虚しい勉強はやめよう

 同じ学校に通い、同じ教材で勉強し、同じ授業を受け、同じテストを受けても、出来ること出来ない子がいます。大変不思議なことですが、それを世の多くの方々は「個々の能力の差」としてきました。それぞれの個性であるから、その差はいかんともしがたいものとして、差自体を認めるゆとり教育に象徴されるように「能力差があってもいいじゃないか」という風潮が出来上がりました。しかし、差を埋める努力をどこかへ置いてきてしまったようにも思えます。

 能力差があっても、中間・期末テストや高校・大学の入学試験は以前と同じですし、テストが個々の能力別に作成されるわけではありませんから、何とかこれをクリアしなくてはなりません。今、多くの子ども達の勉強に対するモチベーションは、「クリアすること」、つまりその試験を何とか「すり抜ける」「くぐり抜ける」ことになってしまっています。

 しかし、勉強の本質はそれとは全く異なるもの。数式にはきちんと意味があり、英文法にはルールがあり、漢字には成り立ちがあって、歴史には必然性があり、科学には法則があるわけです。「なるほど!」「そうだったのか!」と思えたことは忘れずにいますし、反対に無理矢理「記号」化したものはすぐ忘れます。目先の試験を「すり抜ける」ために一夜漬けをして覚えた知識は、決して生涯にわたって覚えているようなものにはならないのと同じことです。ですから、目先の試験のための勉強を繰り返していても、基礎学力が向上したり、本当の力が身に付いたりすることは無いのです。世間で「頭がいい」と言われる人は、このような付け焼刃の勉強を繰り返してはいないのです。

 ですから、「~に合格する」→「そのためにはこの勉強をする」という思考は、一見正しそうに見えて実はそれほど成功例が無い学習法です。

「~を勉強する」→「そうすると~に合格する」という積み上げ式のステップを踏む方法論や心構えで勉強しないと、「これは関係ないから知らなくていい」などと、最低限の知識のみで難関をクリアしようとする思考に陥ります。勉強を「最短距離」でクリアしようとするのは、正に「受験ゲーム」です。では、子ども達は受験ゲームの勝者になることが果たして必要なのでしょうか。

 現在、大学生の就職活動が非常に苦しいものとなっています。一部の上位大学の学生は多数の内定をもらい、中堅以下の大学生達は苦戦しています。それだけを見ると確かに受験ゲームの勝者になる必要がありそうに思います。しかし、上位大学の学生間でも大きな格差があり、一人で多数の内定をもらえる学生と、そうでない学生がいます。
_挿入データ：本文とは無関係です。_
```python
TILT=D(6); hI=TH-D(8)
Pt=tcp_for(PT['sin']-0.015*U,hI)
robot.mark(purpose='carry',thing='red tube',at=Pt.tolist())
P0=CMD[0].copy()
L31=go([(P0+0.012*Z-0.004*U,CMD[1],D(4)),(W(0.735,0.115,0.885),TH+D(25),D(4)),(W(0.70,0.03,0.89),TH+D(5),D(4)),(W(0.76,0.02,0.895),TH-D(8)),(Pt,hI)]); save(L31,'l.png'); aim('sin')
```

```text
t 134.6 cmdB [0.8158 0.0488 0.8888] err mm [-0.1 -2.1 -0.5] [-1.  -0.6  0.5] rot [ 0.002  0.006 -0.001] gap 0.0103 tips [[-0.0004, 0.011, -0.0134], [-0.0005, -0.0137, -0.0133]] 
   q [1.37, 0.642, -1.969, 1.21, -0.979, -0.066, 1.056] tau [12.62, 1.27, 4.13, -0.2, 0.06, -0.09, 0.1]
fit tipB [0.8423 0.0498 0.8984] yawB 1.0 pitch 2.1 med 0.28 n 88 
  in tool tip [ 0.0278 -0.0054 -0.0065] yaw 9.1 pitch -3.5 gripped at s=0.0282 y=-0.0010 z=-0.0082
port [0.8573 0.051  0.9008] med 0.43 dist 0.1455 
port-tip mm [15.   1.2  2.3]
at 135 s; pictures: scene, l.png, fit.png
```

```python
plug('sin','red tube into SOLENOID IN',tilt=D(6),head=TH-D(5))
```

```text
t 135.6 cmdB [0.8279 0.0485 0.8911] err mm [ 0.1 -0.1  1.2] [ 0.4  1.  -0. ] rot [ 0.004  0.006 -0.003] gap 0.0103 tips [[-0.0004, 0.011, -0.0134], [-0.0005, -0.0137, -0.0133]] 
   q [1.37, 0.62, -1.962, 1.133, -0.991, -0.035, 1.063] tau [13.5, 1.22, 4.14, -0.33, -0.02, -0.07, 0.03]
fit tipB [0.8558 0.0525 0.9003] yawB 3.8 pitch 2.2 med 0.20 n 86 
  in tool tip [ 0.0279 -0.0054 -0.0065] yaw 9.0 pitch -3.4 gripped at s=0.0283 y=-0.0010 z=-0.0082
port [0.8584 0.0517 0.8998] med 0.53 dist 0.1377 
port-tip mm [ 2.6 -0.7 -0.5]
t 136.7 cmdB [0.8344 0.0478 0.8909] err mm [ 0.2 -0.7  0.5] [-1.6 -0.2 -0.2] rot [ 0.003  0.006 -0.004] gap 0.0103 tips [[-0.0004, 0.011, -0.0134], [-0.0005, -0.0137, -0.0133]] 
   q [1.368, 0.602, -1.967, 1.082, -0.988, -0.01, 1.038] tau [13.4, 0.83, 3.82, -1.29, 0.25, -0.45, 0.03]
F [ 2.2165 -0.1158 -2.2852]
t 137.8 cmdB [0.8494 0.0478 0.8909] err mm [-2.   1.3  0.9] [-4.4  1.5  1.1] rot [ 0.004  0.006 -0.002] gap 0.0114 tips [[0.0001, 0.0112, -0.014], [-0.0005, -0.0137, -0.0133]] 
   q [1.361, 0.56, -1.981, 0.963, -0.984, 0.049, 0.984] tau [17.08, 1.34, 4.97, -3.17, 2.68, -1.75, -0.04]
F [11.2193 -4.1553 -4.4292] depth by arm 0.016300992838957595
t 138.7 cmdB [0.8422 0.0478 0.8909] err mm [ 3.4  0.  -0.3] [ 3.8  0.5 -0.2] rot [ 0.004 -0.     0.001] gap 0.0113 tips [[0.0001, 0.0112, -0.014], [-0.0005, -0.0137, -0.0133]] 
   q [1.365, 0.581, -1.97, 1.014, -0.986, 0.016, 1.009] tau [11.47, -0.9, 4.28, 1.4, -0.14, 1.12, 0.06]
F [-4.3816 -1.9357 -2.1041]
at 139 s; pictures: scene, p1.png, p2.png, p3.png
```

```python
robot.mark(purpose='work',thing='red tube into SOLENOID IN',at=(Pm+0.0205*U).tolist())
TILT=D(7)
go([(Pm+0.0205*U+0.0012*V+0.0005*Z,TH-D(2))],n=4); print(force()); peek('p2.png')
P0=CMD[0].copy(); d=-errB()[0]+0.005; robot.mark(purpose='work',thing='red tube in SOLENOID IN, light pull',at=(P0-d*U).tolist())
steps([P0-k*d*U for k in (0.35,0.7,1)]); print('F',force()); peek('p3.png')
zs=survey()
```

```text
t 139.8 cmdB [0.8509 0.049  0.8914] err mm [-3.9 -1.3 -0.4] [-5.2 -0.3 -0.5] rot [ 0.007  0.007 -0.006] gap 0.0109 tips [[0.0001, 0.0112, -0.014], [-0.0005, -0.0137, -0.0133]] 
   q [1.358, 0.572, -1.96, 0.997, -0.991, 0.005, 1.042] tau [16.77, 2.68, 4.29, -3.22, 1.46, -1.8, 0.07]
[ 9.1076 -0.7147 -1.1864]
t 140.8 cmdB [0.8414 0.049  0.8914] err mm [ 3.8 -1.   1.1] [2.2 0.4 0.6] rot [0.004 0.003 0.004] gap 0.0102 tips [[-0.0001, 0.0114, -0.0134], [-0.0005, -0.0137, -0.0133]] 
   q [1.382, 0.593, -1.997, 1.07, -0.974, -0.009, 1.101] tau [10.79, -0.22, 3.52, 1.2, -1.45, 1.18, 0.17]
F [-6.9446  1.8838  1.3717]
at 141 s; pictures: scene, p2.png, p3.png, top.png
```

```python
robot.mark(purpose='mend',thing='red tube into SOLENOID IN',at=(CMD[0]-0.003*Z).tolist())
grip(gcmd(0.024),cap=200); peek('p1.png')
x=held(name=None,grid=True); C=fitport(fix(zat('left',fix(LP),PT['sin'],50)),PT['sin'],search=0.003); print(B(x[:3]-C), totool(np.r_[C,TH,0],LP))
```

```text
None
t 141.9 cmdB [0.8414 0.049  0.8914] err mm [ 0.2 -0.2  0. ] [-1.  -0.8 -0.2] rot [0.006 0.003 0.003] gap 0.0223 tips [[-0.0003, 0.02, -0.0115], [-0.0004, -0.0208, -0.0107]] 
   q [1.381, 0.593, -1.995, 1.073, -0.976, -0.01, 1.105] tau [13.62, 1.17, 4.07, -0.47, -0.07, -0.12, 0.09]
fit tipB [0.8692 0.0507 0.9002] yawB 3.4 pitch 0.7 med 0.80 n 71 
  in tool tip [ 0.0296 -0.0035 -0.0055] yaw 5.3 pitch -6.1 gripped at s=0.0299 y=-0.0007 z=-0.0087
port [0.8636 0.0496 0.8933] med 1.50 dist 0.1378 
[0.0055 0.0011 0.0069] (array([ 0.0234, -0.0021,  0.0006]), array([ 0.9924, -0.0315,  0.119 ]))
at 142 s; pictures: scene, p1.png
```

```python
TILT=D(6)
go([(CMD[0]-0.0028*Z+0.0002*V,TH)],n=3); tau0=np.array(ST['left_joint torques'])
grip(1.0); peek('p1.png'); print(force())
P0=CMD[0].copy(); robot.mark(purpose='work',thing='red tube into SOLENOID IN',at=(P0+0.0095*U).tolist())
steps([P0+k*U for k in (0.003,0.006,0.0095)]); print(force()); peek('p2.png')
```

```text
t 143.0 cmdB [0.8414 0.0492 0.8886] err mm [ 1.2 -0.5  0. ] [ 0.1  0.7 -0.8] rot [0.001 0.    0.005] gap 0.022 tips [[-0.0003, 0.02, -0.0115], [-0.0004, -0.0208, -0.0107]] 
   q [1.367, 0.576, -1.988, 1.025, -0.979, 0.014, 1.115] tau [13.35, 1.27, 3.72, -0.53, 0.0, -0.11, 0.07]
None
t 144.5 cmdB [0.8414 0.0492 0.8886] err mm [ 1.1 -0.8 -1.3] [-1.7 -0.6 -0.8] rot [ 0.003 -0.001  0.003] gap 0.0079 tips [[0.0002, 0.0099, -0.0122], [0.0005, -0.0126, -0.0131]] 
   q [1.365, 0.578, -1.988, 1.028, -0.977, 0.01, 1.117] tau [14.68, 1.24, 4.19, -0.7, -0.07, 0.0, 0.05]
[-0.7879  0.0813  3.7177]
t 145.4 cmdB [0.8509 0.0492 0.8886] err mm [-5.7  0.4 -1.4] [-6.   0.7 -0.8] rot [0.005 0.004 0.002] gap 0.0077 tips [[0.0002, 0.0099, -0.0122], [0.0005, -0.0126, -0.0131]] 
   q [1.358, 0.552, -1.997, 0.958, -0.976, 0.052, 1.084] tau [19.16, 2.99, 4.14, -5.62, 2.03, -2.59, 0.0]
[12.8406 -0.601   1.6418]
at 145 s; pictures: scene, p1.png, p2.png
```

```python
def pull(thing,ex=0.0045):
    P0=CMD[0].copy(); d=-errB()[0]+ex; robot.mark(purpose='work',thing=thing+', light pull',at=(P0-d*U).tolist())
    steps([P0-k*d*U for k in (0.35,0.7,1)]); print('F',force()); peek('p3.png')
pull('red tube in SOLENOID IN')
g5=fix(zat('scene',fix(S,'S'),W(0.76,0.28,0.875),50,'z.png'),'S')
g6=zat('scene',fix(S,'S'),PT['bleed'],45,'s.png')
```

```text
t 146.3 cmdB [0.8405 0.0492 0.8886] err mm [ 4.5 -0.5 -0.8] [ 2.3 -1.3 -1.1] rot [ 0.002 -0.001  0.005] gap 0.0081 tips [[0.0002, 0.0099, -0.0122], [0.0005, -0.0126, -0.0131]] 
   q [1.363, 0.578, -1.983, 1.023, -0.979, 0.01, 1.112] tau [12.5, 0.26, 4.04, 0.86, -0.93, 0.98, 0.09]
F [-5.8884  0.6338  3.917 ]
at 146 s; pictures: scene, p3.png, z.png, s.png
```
その違いは、「本物の力を持っているか否か」なのだそうです。企業も「名ばかり大学生」や、実力が伴っていないのに大学生になっているような学生をふるい落としているのだと聞きます。入試を上手くすり抜けて来ただけの「受験ゲームの勝者」は、残念ながら企業では必要とされていないのも事実なのです。受験は上手くいったけれども、大切な就職という場面で惨敗している学生も多く見られるのです。

 勉強の本質を、そして勉強する意義を、キチンと諭し、習慣づけ、教えていきたい。それが創立以来我々が目指してきたことです。それはあまりに愚直すぎたかもしれません。

 「次の試験で成績を伸ばせばそれでいい」という方には、「あの塾は伸びない」と思われたかもしれません。生徒を勉強漬けにし、強制的にものを覚えさせれば確かに次のテストの成績は上がります。私達もプロですから、やれと言われればそんなことはスグに出来ます。しかし、私達はもっと根源的なところから教育していくべきだと考えています。それは「なぜそうなるのか」「その意味は何なのか」というところから、「勉強に対する態度」や「生活習慣」「学習計画」「進路の設計」に至り、つきつめていくと、「ご両親への感謝」や「どんな大人になりたいのか」「自己分析」等々。

 「塾は勉強だけ教えるところ」だという認識ではなく、「私教育の場」として、学校とはまた別のアプローチで子ども達を「ちゃんと考える子」へ育てていきたいと考えています。教育に「教」と「育」があるとすれば、私達は「育」を重視する稀有な塾であると思います。

 大人になって疲弊してしまうような「トップ」でなくてもいい、無機質な暗記で乗り切った「受験ゲームの勝者」じゃなくてもいい。きちんとした「意味」を考え、学ぶ意欲を持ったある意味「文化的」な生徒を育てていくことを桜学舎は目指しています。